Sabía que las novelas de Jan Costin Wagner transcurrían en Finlandia, y por eso lo enclavaba de forma errónea dentro del auge de la serie negra escandinava. El cine lo devuelve ahora a su verdadero origen centroeuropeo, de la mano del cineasta suizoalemán de ascendencia turca Baran bo Odar, con lo que todo parece encajar definitivamente. Pero claro, estamos hablando de un género universal, así que en «Silencio de hielo» se pueden encontrar rasgos comunes con «Zodiac» de David Fincher y con «Memoirs of Murder» del coreano Bong Joon-ho.

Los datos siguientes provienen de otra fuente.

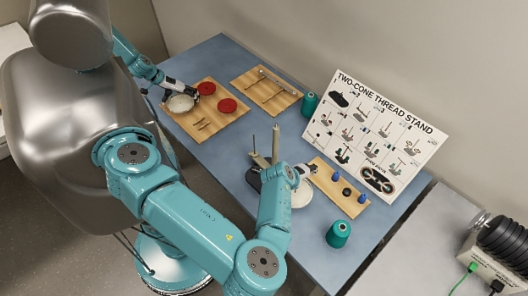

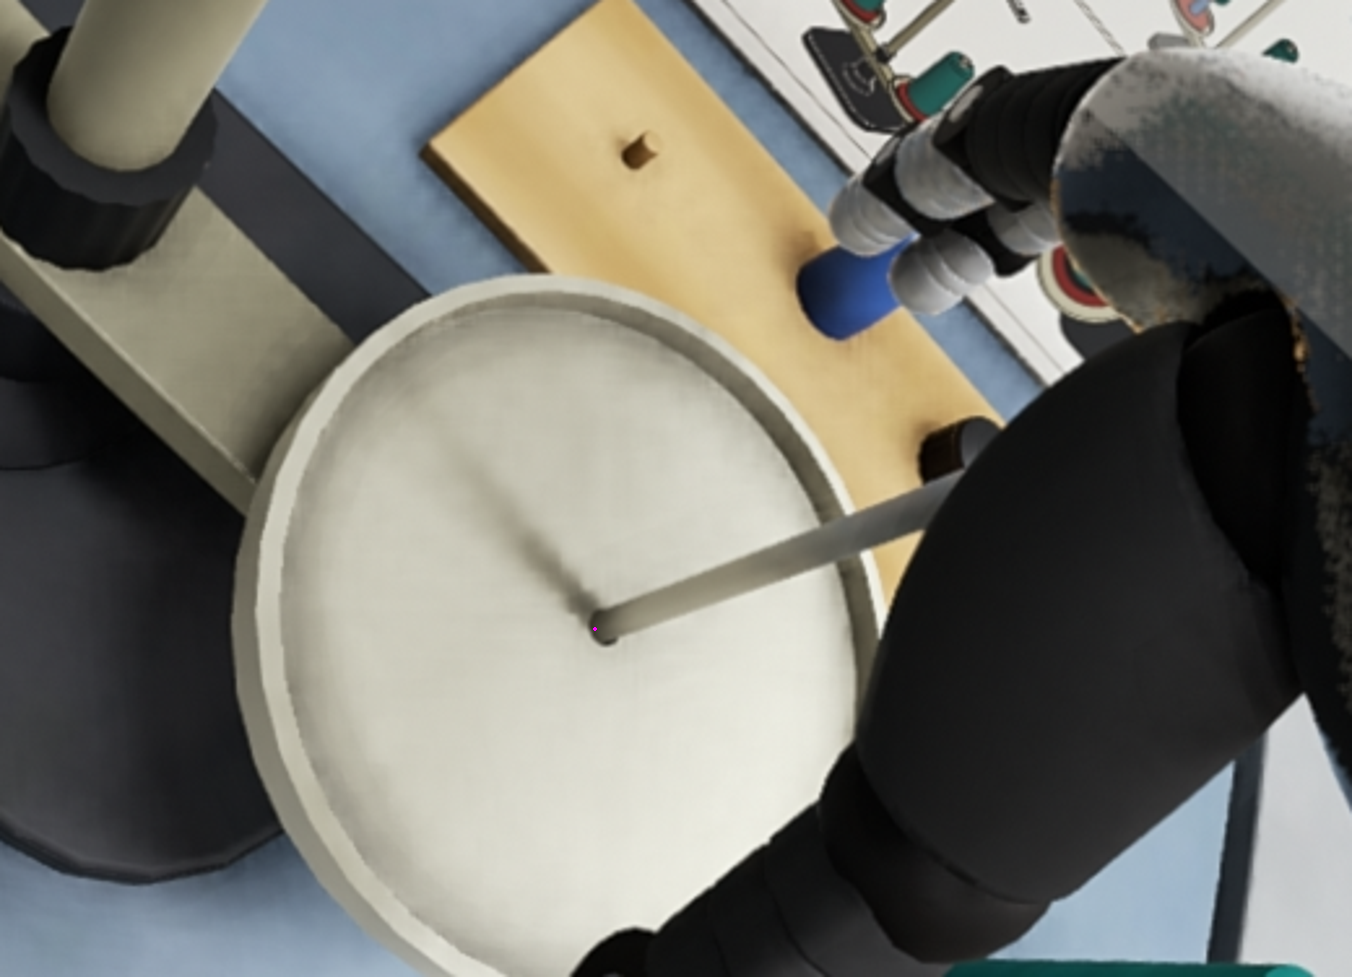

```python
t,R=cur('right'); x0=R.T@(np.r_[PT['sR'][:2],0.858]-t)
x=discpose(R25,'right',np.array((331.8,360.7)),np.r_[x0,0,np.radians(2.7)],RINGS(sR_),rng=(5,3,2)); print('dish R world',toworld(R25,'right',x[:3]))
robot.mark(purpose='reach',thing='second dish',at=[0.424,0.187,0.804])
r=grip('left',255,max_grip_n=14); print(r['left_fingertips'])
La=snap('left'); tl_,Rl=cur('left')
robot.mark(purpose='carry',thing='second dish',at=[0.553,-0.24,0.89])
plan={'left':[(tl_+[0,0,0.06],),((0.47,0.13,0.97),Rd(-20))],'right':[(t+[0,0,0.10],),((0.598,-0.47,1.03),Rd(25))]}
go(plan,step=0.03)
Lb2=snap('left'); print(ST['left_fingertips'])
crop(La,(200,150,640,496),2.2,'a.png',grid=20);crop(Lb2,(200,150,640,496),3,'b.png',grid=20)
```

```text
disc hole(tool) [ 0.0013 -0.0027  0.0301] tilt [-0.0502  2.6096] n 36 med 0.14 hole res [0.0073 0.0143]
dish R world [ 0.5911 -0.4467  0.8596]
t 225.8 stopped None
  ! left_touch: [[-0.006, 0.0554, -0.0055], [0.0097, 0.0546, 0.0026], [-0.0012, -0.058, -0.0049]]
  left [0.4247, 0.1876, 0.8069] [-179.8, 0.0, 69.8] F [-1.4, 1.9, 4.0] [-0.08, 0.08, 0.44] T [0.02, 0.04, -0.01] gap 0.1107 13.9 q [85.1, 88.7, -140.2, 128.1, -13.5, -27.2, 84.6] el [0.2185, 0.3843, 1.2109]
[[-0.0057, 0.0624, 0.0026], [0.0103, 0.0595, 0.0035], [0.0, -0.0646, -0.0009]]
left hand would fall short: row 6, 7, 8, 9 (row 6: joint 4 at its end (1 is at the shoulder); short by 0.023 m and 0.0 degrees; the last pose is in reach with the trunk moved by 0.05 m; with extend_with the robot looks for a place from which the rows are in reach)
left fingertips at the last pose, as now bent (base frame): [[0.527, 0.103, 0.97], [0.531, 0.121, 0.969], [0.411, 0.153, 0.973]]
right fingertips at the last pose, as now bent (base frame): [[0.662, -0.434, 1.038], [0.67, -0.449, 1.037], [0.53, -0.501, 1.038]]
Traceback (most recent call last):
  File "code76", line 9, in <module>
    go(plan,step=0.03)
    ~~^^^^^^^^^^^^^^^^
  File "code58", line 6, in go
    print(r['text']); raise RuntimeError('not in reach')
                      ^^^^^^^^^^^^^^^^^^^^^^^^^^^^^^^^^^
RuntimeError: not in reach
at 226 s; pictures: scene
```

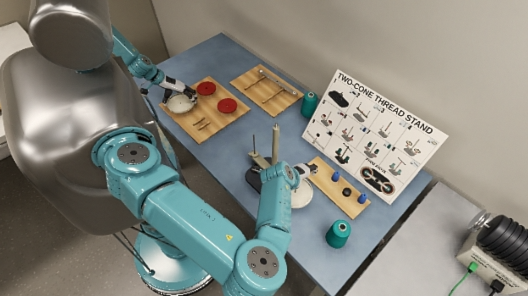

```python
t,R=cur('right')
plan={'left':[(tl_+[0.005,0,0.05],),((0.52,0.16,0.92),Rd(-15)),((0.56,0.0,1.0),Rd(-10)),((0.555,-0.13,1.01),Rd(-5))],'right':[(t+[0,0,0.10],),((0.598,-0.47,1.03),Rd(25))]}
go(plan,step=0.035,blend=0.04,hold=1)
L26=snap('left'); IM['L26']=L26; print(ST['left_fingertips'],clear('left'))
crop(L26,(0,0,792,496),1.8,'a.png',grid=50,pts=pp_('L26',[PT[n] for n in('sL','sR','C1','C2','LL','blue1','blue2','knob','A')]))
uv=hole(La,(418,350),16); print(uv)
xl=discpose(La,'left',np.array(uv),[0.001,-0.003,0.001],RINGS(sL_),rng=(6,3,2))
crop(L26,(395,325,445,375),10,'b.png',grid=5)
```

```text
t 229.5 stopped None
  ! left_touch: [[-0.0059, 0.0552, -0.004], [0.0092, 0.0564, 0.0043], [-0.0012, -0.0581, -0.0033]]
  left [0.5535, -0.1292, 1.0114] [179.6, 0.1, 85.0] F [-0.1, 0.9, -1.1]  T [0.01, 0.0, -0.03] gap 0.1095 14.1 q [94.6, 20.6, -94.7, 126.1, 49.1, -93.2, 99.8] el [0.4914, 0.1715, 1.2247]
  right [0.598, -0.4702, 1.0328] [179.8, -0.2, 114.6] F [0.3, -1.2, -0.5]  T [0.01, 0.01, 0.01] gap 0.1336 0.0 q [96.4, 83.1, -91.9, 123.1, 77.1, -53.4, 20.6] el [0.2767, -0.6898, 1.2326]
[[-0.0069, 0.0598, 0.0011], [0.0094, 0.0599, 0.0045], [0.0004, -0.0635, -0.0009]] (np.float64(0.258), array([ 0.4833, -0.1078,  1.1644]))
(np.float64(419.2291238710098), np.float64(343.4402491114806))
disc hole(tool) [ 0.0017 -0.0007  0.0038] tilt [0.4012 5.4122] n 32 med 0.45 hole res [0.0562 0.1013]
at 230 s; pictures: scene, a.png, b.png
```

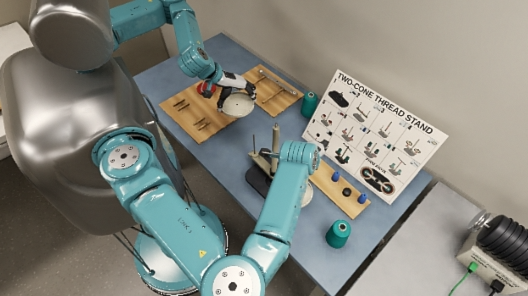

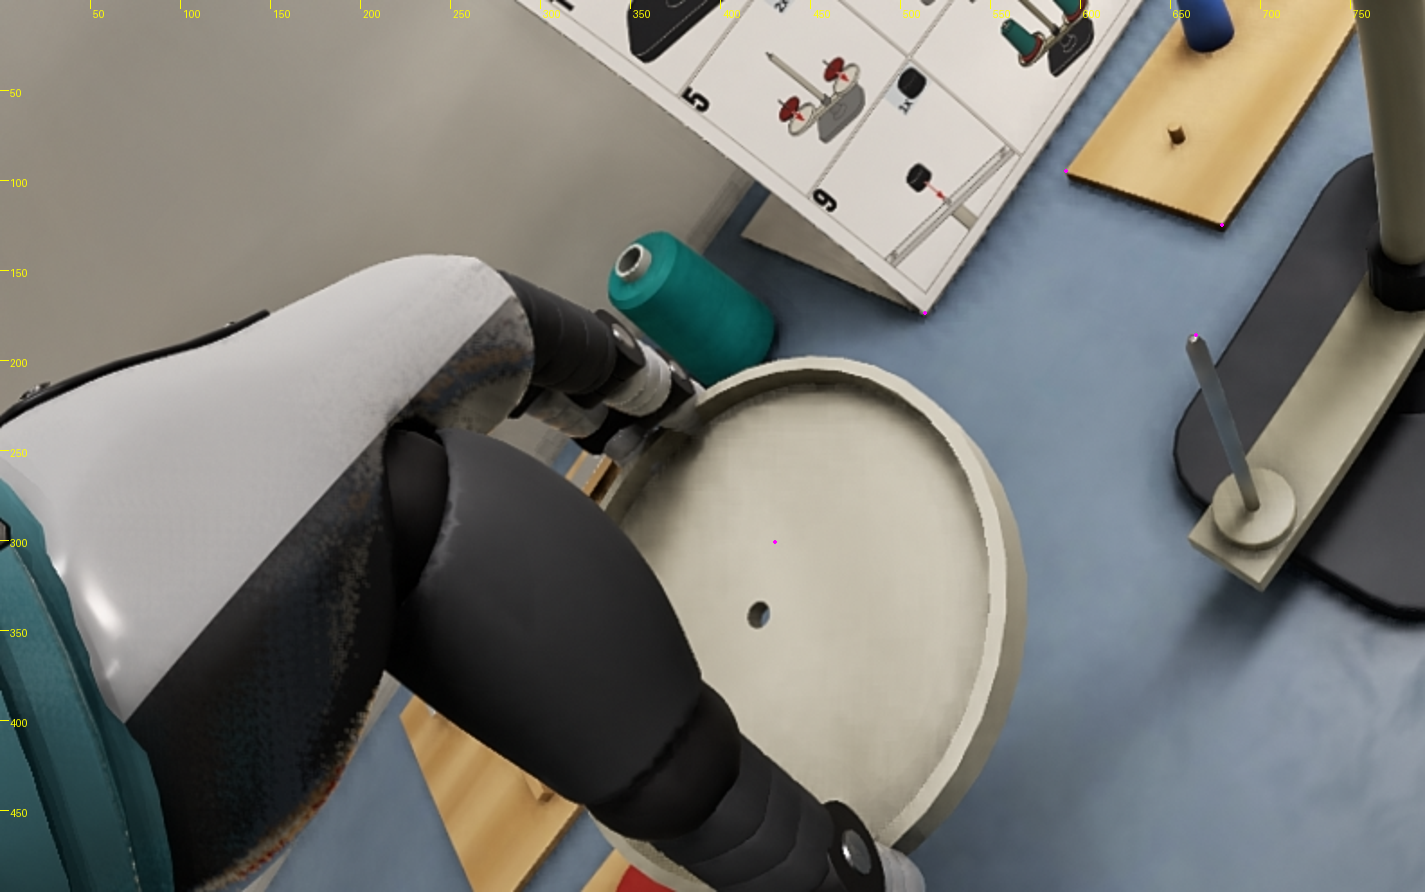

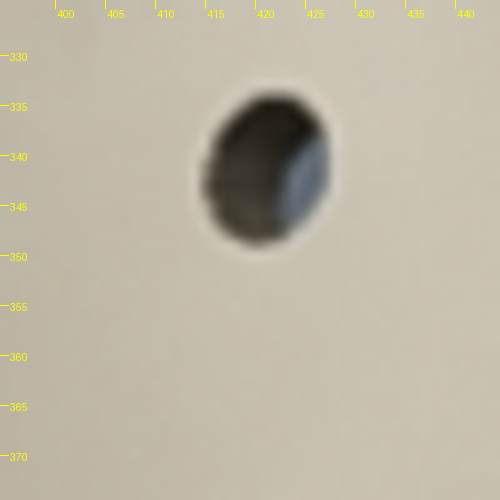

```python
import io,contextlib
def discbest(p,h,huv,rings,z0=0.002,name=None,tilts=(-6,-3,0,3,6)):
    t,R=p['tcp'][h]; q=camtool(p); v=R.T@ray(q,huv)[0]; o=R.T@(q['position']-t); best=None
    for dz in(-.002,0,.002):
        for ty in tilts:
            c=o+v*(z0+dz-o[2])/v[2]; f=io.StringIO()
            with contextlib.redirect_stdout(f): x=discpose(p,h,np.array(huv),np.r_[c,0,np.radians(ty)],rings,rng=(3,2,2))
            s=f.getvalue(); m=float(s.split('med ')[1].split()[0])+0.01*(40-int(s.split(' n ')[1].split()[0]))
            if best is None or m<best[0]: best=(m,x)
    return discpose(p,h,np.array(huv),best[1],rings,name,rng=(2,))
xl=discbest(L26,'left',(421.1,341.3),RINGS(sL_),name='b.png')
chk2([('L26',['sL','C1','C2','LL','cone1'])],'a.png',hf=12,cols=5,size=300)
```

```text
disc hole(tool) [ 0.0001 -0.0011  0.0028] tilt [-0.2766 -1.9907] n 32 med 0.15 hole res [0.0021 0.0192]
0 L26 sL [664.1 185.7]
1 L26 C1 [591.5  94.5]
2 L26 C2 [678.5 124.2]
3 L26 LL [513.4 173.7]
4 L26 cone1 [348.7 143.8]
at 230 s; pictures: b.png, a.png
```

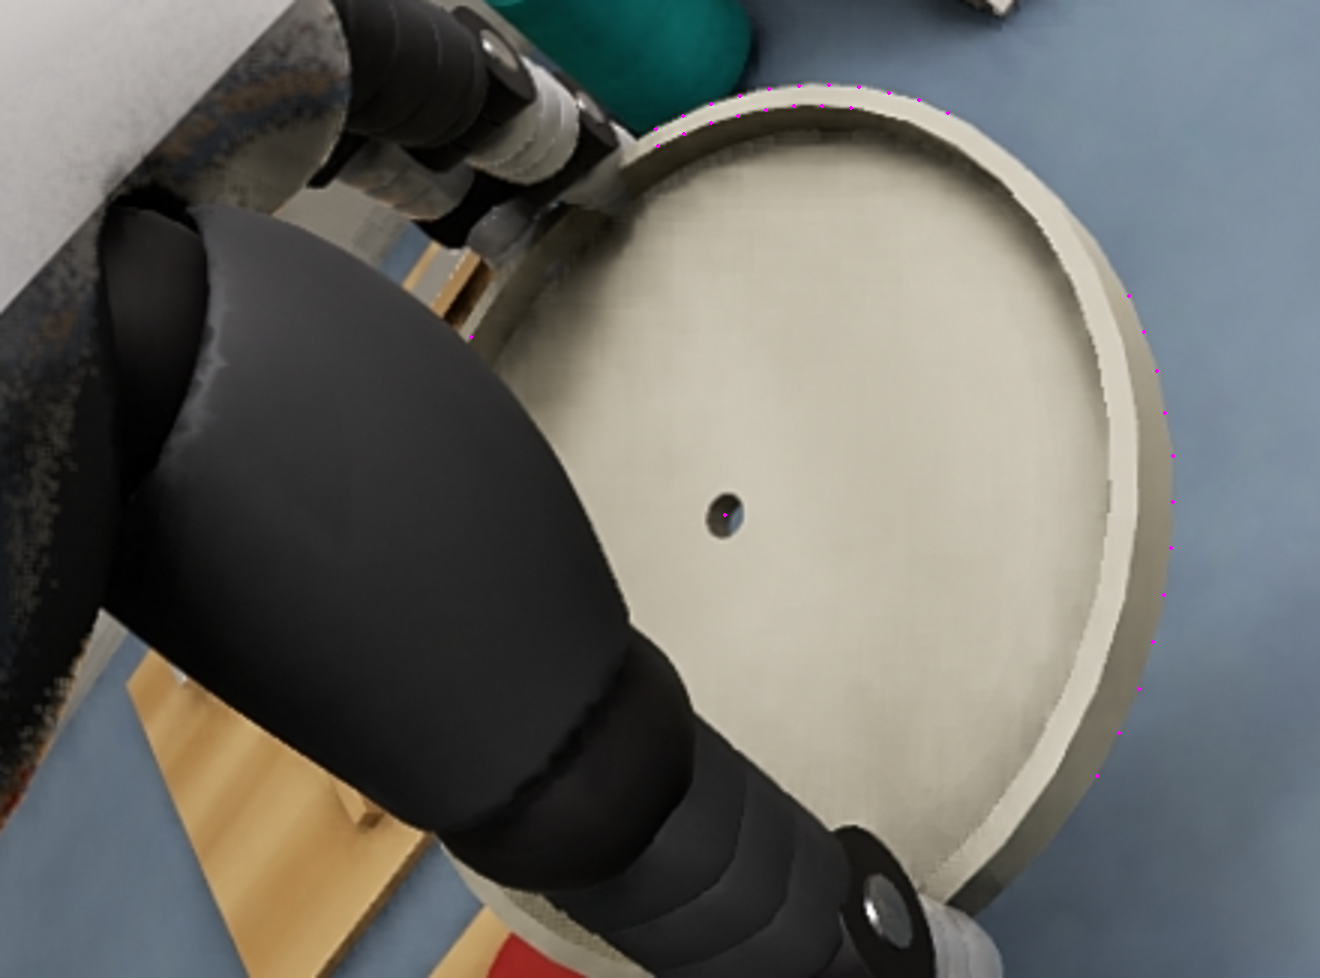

El segundo largometraje de Baran es una de esos thrillers perturbadores, cuyos personajes ya no te abandonan nunca, y siguen a tu lado a la salida del cine. Representan muy bien eso que se ha dado en llamar la huella del crimen, y que en «Silencio de hielo» queda plasmado a modo de pesadilla que se repite en el tiempo. Es como si cuando un brutal asesinato sacude a una pequeña comunidad rural, sus habitantes permanecieran en un estado de shock colectivo permanente. Así que el destino parece perseguirles al darse de nuevo el caso sucedido más de veinte años atrás, y en el mismo lugar exacto, con lo cual el fenómeno diríase que forma parte de la extendida sintomatología de una herida mal cerrada que vuelve a sangrar.

El cine de Baran es muy pictórico, con un expresionismo fuerte y abstracto que capta muy bien la fotografía de Nikolaus Summerer, su colaborador más directo y fiel. Disiento con quienes afirman a la ligera que se pasa de paisajista, ya que el equilibrio entre la palabra y la imagen es perfecto. Los omnipresentes campos de trigo, en cuanto testigos de las dos sucesivas muertes violentas, constituyen la declaración ambiental de la investigación, frente a los implicados que se extienden en conversaciones equivalentes al interrogatorio policial. Porque los protagonistas de «Silencio de hielo» hablan mucho, pero sin ajustarse a los roles convencionales que separan a víctimas y verdugos, y menos aún a quienes se encargan de atar cabos: un agente jubilado, otro viudo y una embarazada.